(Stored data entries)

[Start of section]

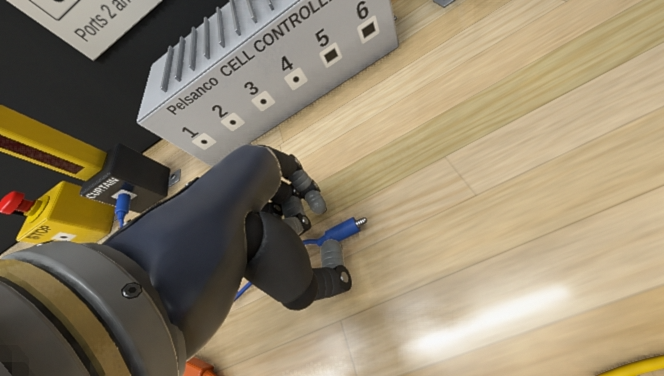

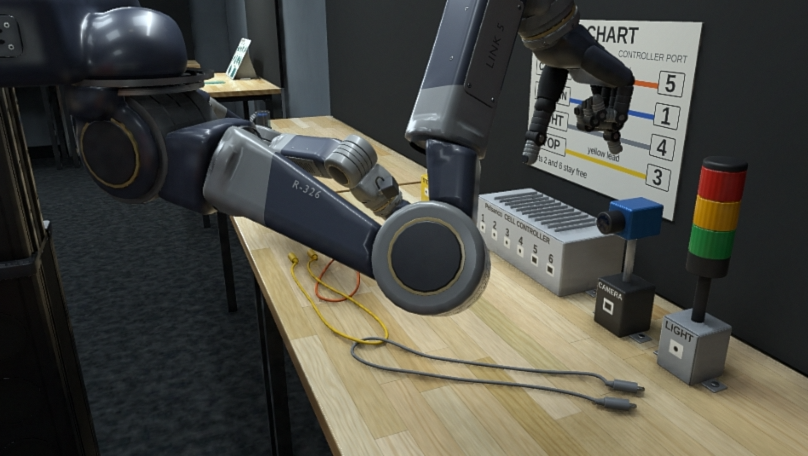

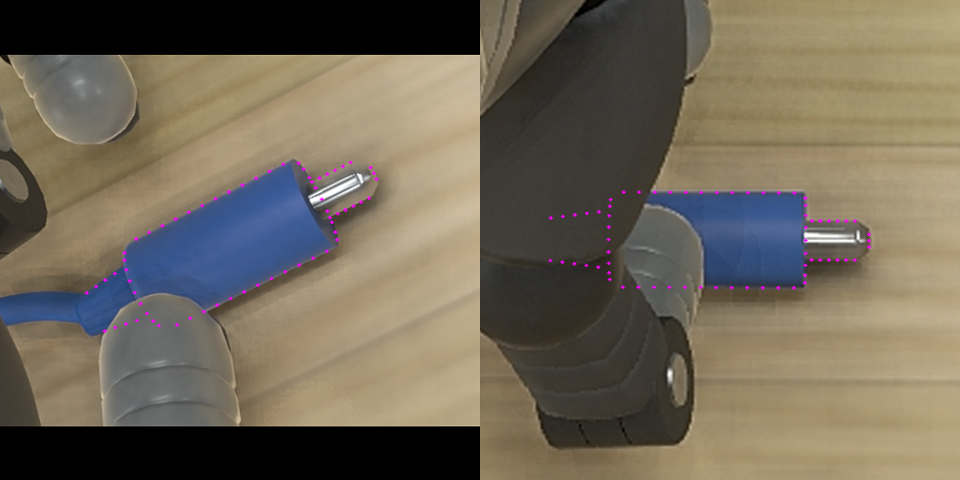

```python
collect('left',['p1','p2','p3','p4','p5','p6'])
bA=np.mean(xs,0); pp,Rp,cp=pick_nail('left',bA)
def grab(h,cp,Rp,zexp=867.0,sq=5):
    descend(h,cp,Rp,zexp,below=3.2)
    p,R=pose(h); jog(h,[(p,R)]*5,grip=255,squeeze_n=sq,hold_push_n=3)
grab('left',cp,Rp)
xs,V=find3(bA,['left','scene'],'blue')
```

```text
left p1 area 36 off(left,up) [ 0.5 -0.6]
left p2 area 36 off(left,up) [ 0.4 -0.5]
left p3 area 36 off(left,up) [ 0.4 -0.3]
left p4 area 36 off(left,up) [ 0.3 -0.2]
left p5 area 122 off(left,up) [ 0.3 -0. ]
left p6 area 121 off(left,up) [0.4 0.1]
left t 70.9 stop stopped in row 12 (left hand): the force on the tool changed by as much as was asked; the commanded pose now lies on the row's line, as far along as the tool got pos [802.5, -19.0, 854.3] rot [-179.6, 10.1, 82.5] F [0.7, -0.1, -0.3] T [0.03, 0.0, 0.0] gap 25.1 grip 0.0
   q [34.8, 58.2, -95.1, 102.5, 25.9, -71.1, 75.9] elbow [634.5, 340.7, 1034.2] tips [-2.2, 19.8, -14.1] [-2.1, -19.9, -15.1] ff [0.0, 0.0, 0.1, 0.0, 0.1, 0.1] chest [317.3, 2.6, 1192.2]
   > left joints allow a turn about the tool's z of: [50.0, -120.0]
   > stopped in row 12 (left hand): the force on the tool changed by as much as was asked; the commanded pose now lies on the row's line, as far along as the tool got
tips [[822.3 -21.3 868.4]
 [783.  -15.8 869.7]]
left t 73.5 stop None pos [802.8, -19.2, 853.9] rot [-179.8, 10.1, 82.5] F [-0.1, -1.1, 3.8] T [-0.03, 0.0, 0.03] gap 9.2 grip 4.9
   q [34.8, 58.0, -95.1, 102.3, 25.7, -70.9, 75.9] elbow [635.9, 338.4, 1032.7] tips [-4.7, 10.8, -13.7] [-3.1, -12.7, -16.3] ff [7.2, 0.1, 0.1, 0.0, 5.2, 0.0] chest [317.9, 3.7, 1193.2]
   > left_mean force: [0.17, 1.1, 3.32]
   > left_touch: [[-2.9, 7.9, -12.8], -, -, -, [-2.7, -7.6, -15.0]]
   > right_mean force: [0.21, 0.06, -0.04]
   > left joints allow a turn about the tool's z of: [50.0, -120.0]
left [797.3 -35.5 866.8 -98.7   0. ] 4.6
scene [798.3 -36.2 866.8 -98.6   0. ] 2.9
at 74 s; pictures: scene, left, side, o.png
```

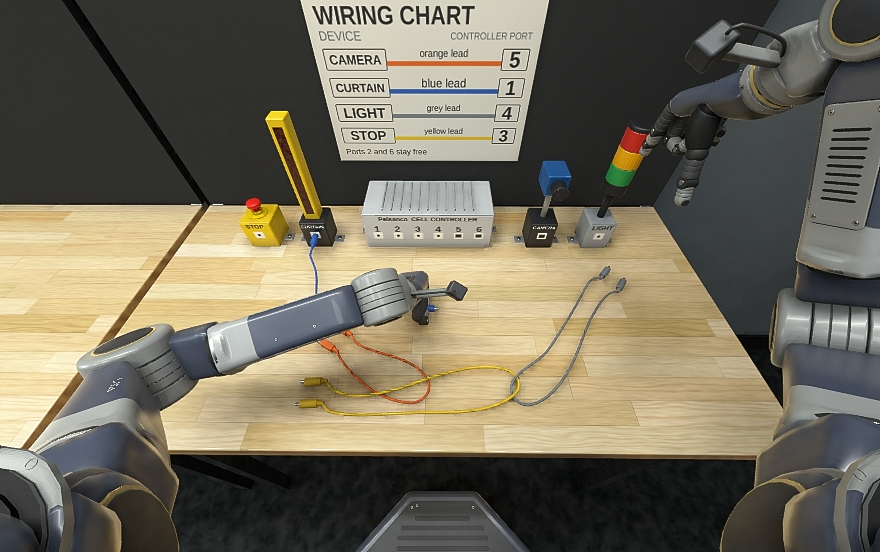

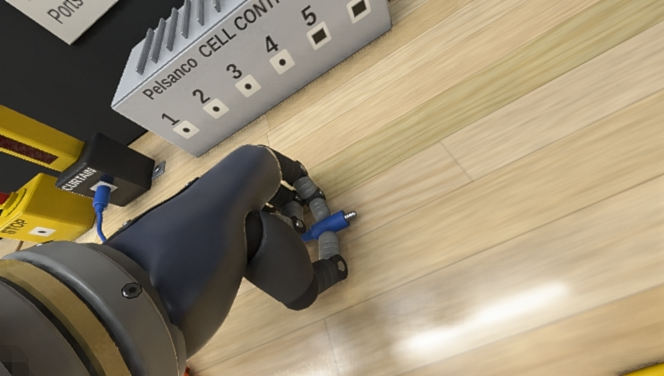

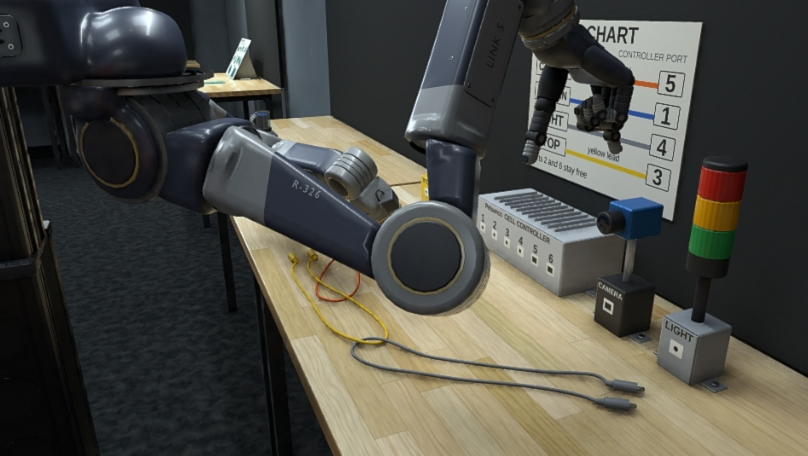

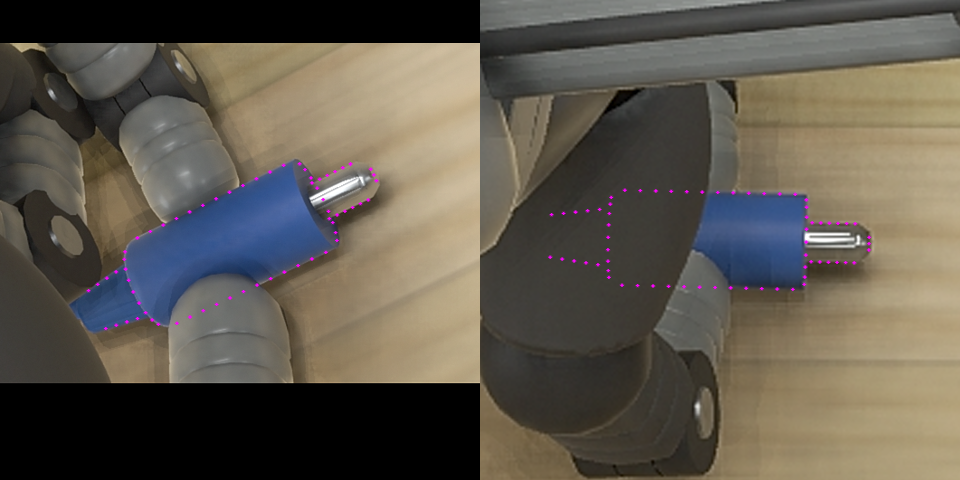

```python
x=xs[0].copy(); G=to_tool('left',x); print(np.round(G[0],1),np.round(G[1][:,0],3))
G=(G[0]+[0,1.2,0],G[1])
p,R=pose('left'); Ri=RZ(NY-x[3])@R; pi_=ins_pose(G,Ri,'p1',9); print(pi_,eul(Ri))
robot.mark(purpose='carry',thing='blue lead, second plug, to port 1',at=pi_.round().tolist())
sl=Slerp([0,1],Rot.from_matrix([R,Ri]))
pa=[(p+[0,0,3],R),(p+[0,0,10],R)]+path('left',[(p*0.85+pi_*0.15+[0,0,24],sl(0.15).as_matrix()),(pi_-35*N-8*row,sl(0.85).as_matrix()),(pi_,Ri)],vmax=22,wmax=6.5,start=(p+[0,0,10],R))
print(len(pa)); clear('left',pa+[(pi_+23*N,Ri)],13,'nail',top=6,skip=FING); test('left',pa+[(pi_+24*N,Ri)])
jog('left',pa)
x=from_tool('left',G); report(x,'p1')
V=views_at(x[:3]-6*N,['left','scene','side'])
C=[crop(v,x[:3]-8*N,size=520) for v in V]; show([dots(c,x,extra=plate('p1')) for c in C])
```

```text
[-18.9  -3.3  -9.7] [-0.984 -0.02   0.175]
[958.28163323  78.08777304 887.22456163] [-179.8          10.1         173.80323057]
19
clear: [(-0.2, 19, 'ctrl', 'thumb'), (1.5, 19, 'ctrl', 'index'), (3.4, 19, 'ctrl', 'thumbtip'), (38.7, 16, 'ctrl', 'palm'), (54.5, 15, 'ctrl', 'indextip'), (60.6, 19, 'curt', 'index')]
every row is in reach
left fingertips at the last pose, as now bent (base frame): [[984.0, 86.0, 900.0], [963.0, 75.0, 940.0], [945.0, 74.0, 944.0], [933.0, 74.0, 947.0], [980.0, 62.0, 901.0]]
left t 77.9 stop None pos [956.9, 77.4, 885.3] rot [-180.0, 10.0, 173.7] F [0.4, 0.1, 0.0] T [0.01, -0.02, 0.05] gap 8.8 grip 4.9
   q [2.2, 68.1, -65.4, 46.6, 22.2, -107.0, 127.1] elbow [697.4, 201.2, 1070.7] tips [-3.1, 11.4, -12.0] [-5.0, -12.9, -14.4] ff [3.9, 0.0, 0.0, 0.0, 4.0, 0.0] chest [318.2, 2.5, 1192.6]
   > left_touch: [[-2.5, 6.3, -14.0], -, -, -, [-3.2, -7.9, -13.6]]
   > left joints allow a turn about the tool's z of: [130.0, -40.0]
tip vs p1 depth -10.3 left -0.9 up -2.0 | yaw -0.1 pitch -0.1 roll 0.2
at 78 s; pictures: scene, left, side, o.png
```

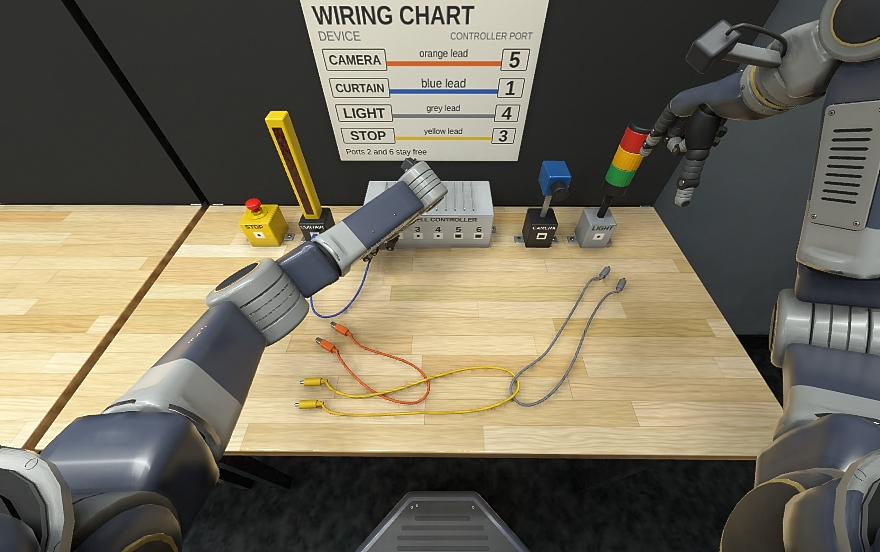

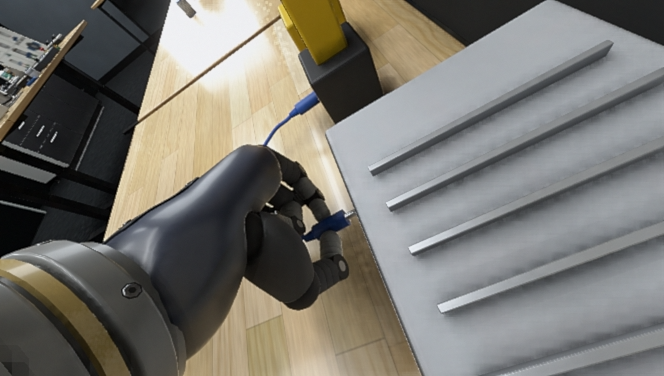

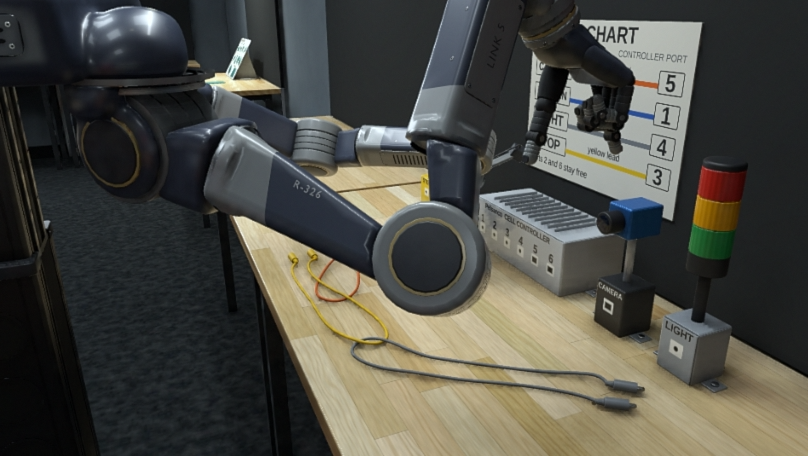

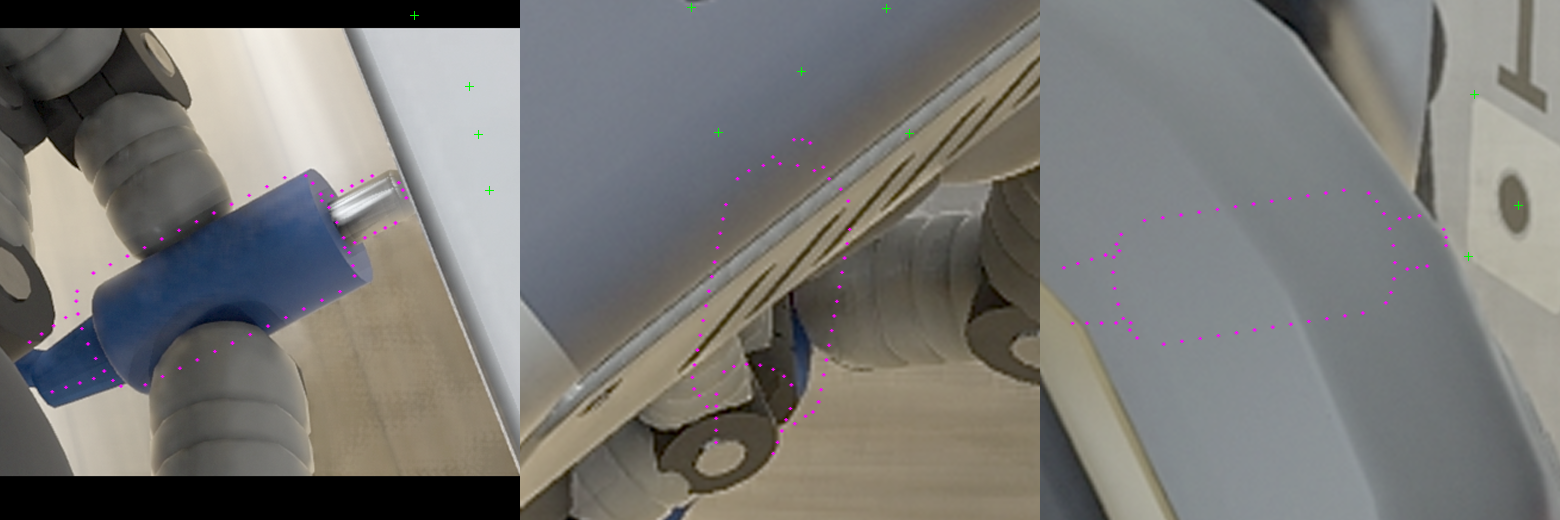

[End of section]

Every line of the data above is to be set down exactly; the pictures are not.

```python
collect('left',['p1','p2','p3','p4','p5','p6'])
bA=np.mean(xs,0); pp,Rp,cp=pick_nail('left',bA)
def grab(h,cp,Rp,zexp=867.0,sq=5):
    descend(h,cp,Rp,zexp,below=3.2)
    p,R=pose(h); jog(h,[(p,R)]*5,grip=255,squeeze_n=sq,hold_push_n=3)
grab('left',cp,Rp)
xs,V=find3(bA,['left','scene'],'blue')
```

```text
left p1 area 36 off(left,up) [ 0.5 -0.6]
left p2 area 36 off(left,up) [ 0.4 -0.5]
left p3 area 36 off(left,up) [ 0.4 -0.3]
left p4 area 36 off(left,up) [ 0.3 -0.2]
left p5 area 122 off(left,up) [ 0.3 -0. ]
left p6 area 121 off(left,up) [0.4 0.1]
left t 70.9 stop stopped in row 12 (left hand): the force on the tool changed by as much as was asked; the commanded pose now lies on the row's line, as far along as the tool got pos [802.5, -19.0, 854.3] rot [-179.6, 10.1, 82.5] F [0.7, -0.1, -0.3] T [0.03, 0.0, 0.0] gap 25.1 grip 0.0
   q [34.8, 58.2, -95.1, 102.5, 25.9, -71.1, 75.9] elbow [634.5, 340.7, 1034.2] tips [-2.2, 19.8, -14.1] [-2.1, -19.9, -15.1] ff [0.0, 0.0, 0.1, 0.0, 0.1, 0.1] chest [317.3, 2.6, 1192.2]
   > left joints allow a turn about the tool's z of: [50.0, -120.0]
   > stopped in row 12 (left hand): the force on the tool changed by as much as was asked; the commanded pose now lies on the row's line, as far along as the tool got
tips [[822.3 -21.3 868.4]
 [783.  -15.8 869.7]]
left t 73.5 stop None pos [802.8, -19.2, 853.9] rot [-179.8, 10.1, 82.5] F [-0.1, -1.1, 3.8] T [-0.03, 0.0, 0.03] gap 9.2 grip 4.9
   q [34.8, 58.0, -95.1, 102.3, 25.7, -70.9, 75.9] elbow [635.9, 338.4, 1032.7] tips [-4.7, 10.8, -13.7] [-3.1, -12.7, -16.3] ff [7.2, 0.1, 0.1, 0.0, 5.2, 0.0] chest [317.9, 3.7, 1193.2]
   > left_mean force: [0.17, 1.1, 3.32]
   > left_touch: [[-2.9, 7.9, -12.8], -, -, -, [-2.7, -7.6, -15.0]]
   > right_mean force: [0.21, 0.06, -0.04]
   > left joints allow a turn about the tool's z of: [50.0, -120.0]
left [797.3 -35.5 866.8 -98.7   0. ] 4.6
scene [798.3 -36.2 866.8 -98.6   0. ] 2.9
at 74 s; pictures: scene, left, side, o.png
```





```python
x=xs[0].copy(); G=to_tool('left',x); print(np.round(G[0],1),np.round(G[1][:,0],3))
G=(G[0]+[0,1.2,0],G[1])
p,R=pose('left'); Ri=RZ(NY-x[3])@R; pi_=ins_pose(G,Ri,'p1',9); print(pi_,eul(Ri))
robot.mark(purpose='carry',thing='blue lead, second plug, to port 1',at=pi_.round().tolist())
sl=Slerp([0,1],Rot.from_matrix([R,Ri]))
pa=[(p+[0,0,3],R),(p+[0,0,10],R)]+path('left',[(p*0.85+pi_*0.15+[0,0,24],sl(0.15).as_matrix()),(pi_-35*N-8*row,sl(0.85).as_matrix()),(pi_,Ri)],vmax=22,wmax=6.5,start=(p+[0,0,10],R))
print(len(pa)); clear('left',pa+[(pi_+23*N,Ri)],13,'nail',top=6,skip=FING); test('left',pa+[(pi_+24*N,Ri)])
jog('left',pa)
x=from_tool('left',G); report(x,'p1')
V=views_at(x[:3]-6*N,['left','scene','side'])
C=[crop(v,x[:3]-8*N,size=520) for v in V]; show([dots(c,x,extra=plate('p1')) for c in C])
```

```text
[-18.9  -3.3  -9.7] [-0.984 -0.02   0.175]
[958.28163323  78.08777304 887.22456163] [-179.8          10.1         173.80323057]
19
clear: [(-0.2, 19, 'ctrl', 'thumb'), (1.5, 19, 'ctrl', 'index'), (3.4, 19, 'ctrl', 'thumbtip'), (38.7, 16, 'ctrl', 'palm'), (54.5, 15, 'ctrl', 'indextip'), (60.6, 19, 'curt', 'index')]
every row is in reach
left fingertips at the last pose, as now bent (base frame): [[984.0, 86.0, 900.0], [963.0, 75.0, 940.0], [945.0, 74.0, 944.0], [933.0, 74.0, 947.0], [980.0, 62.0, 901.0]]
left t 77.9 stop None pos [956.9, 77.4, 885.3] rot [-180.0, 10.0, 173.7] F [0.4, 0.1, 0.0] T [0.01, -0.02, 0.05] gap 8.8 grip 4.9
   q [2.2, 68.1, -65.4, 46.6, 22.2, -107.0, 127.1] elbow [697.4, 201.2, 1070.7] tips [-3.1, 11.4, -12.0] [-5.0, -12.9, -14.4] ff [3.9, 0.0, 0.0, 0.0, 4.0, 0.0] chest [318.2, 2.5, 1192.6]
   > left_touch: [[-2.5, 6.3, -14.0], -, -, -, [-3.2, -7.9, -13.6]]
   > left joints allow a turn about the tool's z of: [130.0, -40.0]
tip vs p1 depth -10.3 left -0.9 up -2.0 | yaw -0.1 pitch -0.1 roll 0.2
at 78 s; pictures: scene, left, side, o.png
```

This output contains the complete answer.